Subrogation is a concept that's well-known in insurance and legal circles but often not by the policyholders they represent. Rather than leave it to the professionals, it would be in your benefit to comprehend an overview of the process. The more you know, the better decisions you can make with regard to your insurance company.
Every insurance policy you own is an assurance that, if something bad happens to you, the business that covers the policy will make restitutions in one way or another without unreasonable delay. If your property is broken into, your property insurance agrees to remunerate you or enable the repairs, subject to state property damage laws.
But since ascertaining who is financially responsible for services or repairs is often a time-consuming affair – and delay in some cases compounds the damage to the victim – insurance firms often opt to pay up front and assign blame after the fact. They then need a mechanism to recoup the costs if, ultimately, they weren't in charge of the expense.
You rush into the emergency room with a sliced-open finger. You hand the receptionist your medical insurance card and he records your plan information. You get taken care of and your insurance company gets a bill for the services.

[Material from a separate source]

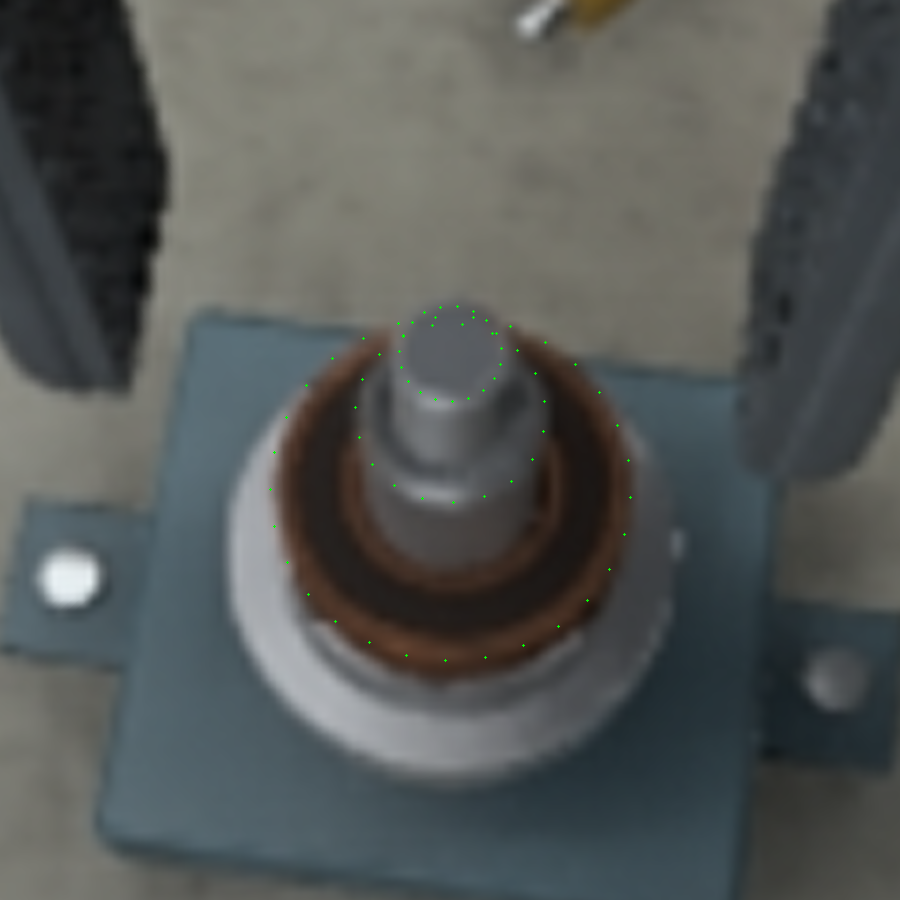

But on the following day, when you get to work – where the injury happened – your boss hands you workers compensation forms to file. Your workers comp policy is in fact responsible for the invoice, not your medical insurance. It has a vested interest in getting that money back in some way.
How Subrogation Works
This is where subrogation comes in. It is the way that an insurance company uses to claim reimbursement when it pays out a claim that turned out not to be its responsibility. Some insurance firms have in-house property damage lawyers and personal injury attorneys, or a department dedicated to subrogation; others contract with a law firm. Normally, only you can sue for damages done to your person or property. But under subrogation law, your insurance company is given some of your rights for having taken care of the damages. It can go after the money that was originally due to you, because it has covered the amount already.

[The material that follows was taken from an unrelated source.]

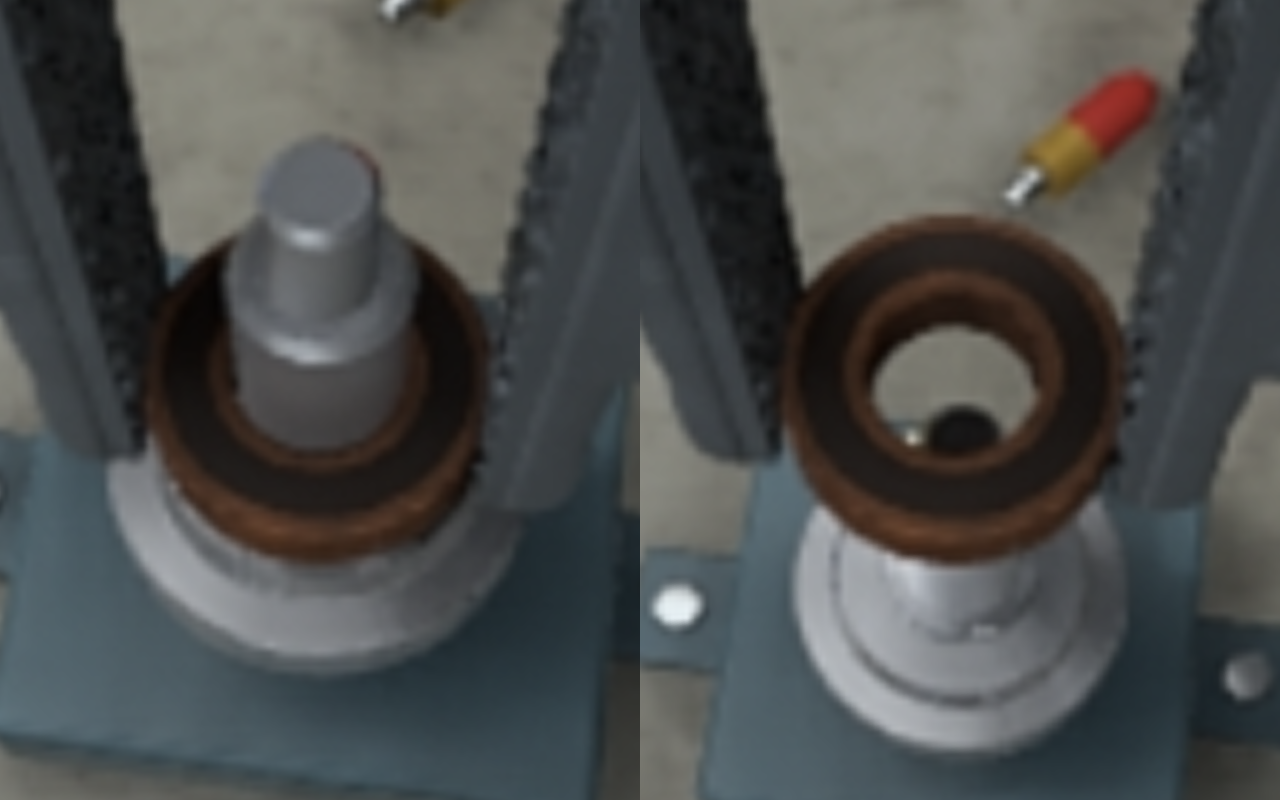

Why Does This Matter to Me?
For one thing, if you have a deductible, your insurance company wasn't the only one that had to pay. In a $10,000 accident with a $1,000 deductible, you lost some money too – to be precise, $1,000. If your insurance company is unconcerned with pursuing subrogation even when it is entitled, it might opt to recover its costs by boosting your premiums and call it a day. On the other hand, if it has a proficient legal team and pursues them efficiently, it is acting both in its own interests and in yours. If all is recovered, you will get your full thousand-dollar deductible back. If it recovers half (for instance, in a case where you are found one-half to blame), you'll typically get half your deductible back, depending on the laws in your state.

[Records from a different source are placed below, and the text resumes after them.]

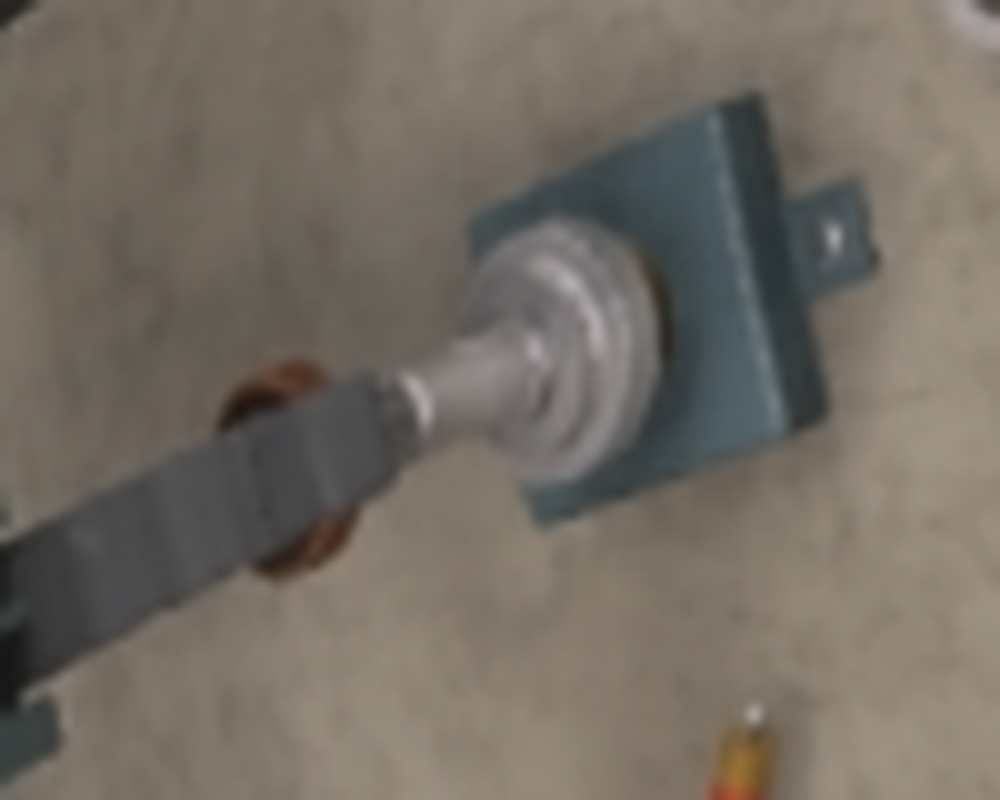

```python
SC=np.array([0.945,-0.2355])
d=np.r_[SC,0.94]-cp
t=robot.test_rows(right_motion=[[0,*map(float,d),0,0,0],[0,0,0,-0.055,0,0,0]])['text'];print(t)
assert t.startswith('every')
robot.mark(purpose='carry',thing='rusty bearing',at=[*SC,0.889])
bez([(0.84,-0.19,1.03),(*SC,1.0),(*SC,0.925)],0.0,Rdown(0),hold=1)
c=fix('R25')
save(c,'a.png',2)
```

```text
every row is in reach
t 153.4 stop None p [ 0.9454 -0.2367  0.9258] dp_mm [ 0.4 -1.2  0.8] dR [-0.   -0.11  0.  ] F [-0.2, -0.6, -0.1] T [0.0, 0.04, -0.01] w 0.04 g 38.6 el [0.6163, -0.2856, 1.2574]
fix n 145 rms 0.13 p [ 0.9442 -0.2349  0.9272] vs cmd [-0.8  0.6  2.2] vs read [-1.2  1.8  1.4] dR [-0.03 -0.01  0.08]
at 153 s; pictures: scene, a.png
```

Moreover, if the total price of an accident is more than your maximum coverage amount, you may have had to pay the difference. If your insurance company or its property damage lawyers, such as workers compensation Austell GA, pursue subrogation and succeeds, it will recover your expenses as well as its own.
All insurers are not the same. When comparing, it's worth examining the records of competing firms to find out whether they pursue legitimate subrogation claims; if they resolve those claims without dragging their feet; if they keep their accountholders updated as the case goes on; and if they then process successfully won reimbursements immediately so that you can get your money back and move on with your life. If, instead, an insurance company has a reputation of honoring claims that aren't its responsibility and then protecting its profit margin by raising your premiums, you should keep looking.